A moderate—even conservative—use of constitutional tools is needed to rebalance the disgracefully warped set of executive branch practices proudly indulged in by the Bush administration. Unfortunately for the conflict-averse, this means impeachment trials. Plural.

Nothing less will serve to repair the grave distortions so calculatedly introduced to our governing system by the late administration. The amount of stink left behind in these Bush-Augean stables of government is going to take Mount Olympus-skirting rivers’ force to cleanse them. Impeachment investigations are, in sad fact, the only things strong enough to do the job.

President-elect Obama should support, House Speaker Pelosi and Senate Majority Leader Reid undertake and the American people demand such trials. No pusillanimity, no under-rug-swept.

The Bush administration committed a systematic assault on the plain words and meaning of the US Constitution. If they knew what they were doing, they are frauds; if not, imbeciles. Neither is a sufficient defense to impeachment.

From Cheney’s secret oil policy meetings to Bush’s otiose “signing statements,” from authorizing torture to practicing wiretapping, from spy-outing to US Attorney firings, from WMD-lying to starting the wrong war, from suspending habeas corpus to instituting military tribunals, from institutionalizing voter suppression to regularizing cronyism in contracting, these people deliberately assailed the fabric of our republic.
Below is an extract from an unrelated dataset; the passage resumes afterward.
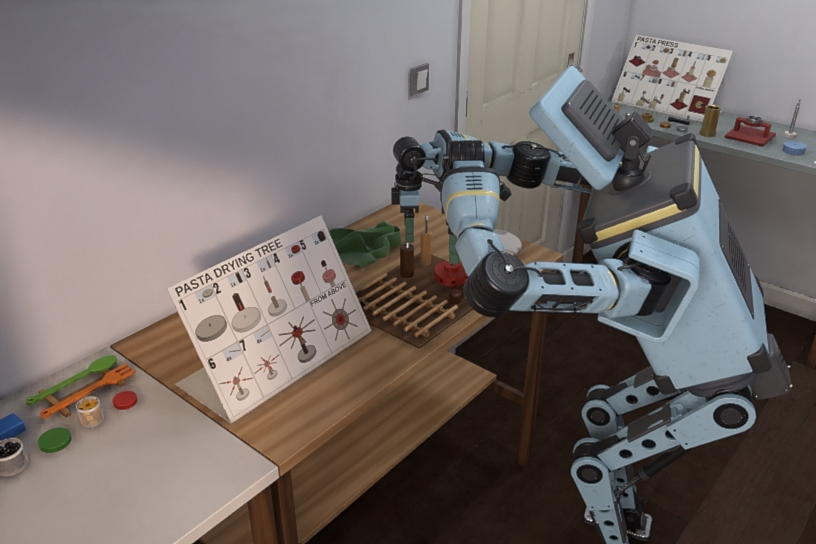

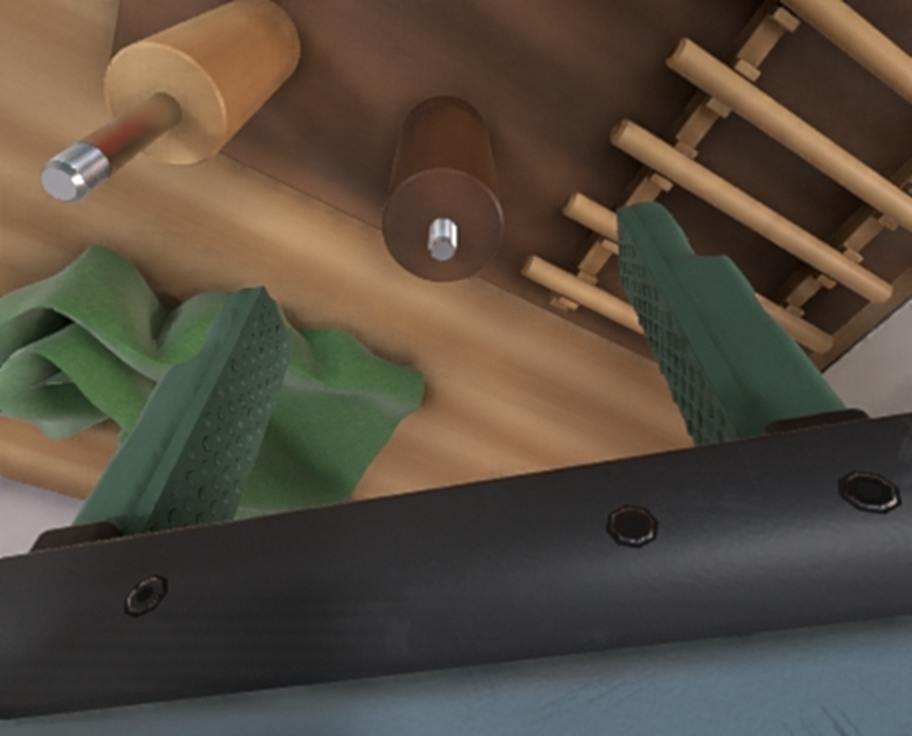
There is a misconception that the perpetrators cannot be impeached because they will be out of office. Not so. Nothing in the Constitution binds Congress from impeaching any high officer of state, current or former. Nixon was allowed to escape as if his resignation had altered his legal position; but it had not. Had Congress the will, Nixon could and should have been impeached even after fleeing Washington.
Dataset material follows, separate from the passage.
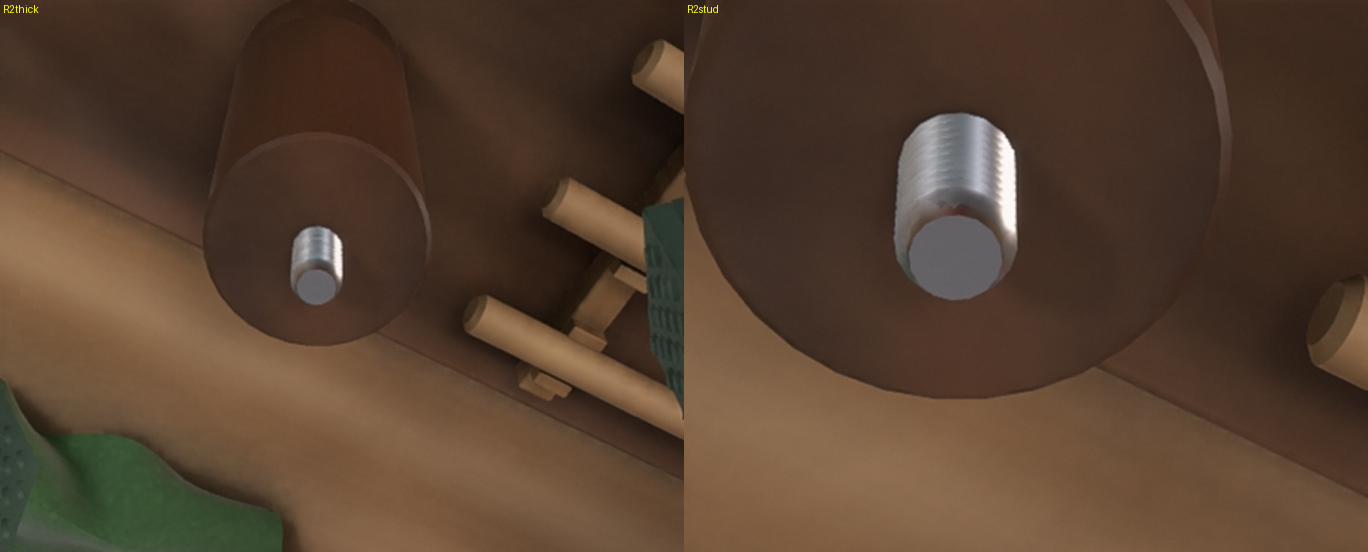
Additionally, impeachment by the House and Senate is the only process where pardon is irrelevant. Any presidential pardons fall uselessly by the wayside.

The fact that in US history no such trials have ever been conducted is not dispositive. Perhaps there has never been a need so great—no onslaught so deep-thrust, no ignorance so blatant, no shredding so callous.

The impeachment tool was misused against Bill Clinton by Gingrich Khan’s Groady Horde of lockstep Republican Congresscritters. I cannot for the life of me fathom the logic that says, because they misused the tool, we must not therefore use it properly. Attacks on the Constitution of a republic are the legal equivalent of “encompassing the death of the king” in a monarchy. Impeachment for such behavior is not personal—it is about the integrity of the nation as a whole.

Reluctance to take up this option may readily be detected in the corporate media. This might be explained by its squirming embarassment in the face of manifest gross omissions. Overall, it extensively underplayed the defalcations even as occurrences mounted, focusing instead on bright, shiny distractions.

Some say there are so many crises needing attention that the House and Senate cannot spend any time restoring our Constitution. There is also a fear of looking vengeful were fundamental, structural crimes brought home to their perpetrators.

Vengeance may indeed be a divine prerogative as the prophets say. But justice is ours—and, if not pursued, does not exist. Only the guilty regard justice as equal to vengeance, and we are not all guilty here.

The truly conservative view is that if we do not restore the Constitution, even a laboriously rejuvenated economy will merely form an episode in the decline of our democracy.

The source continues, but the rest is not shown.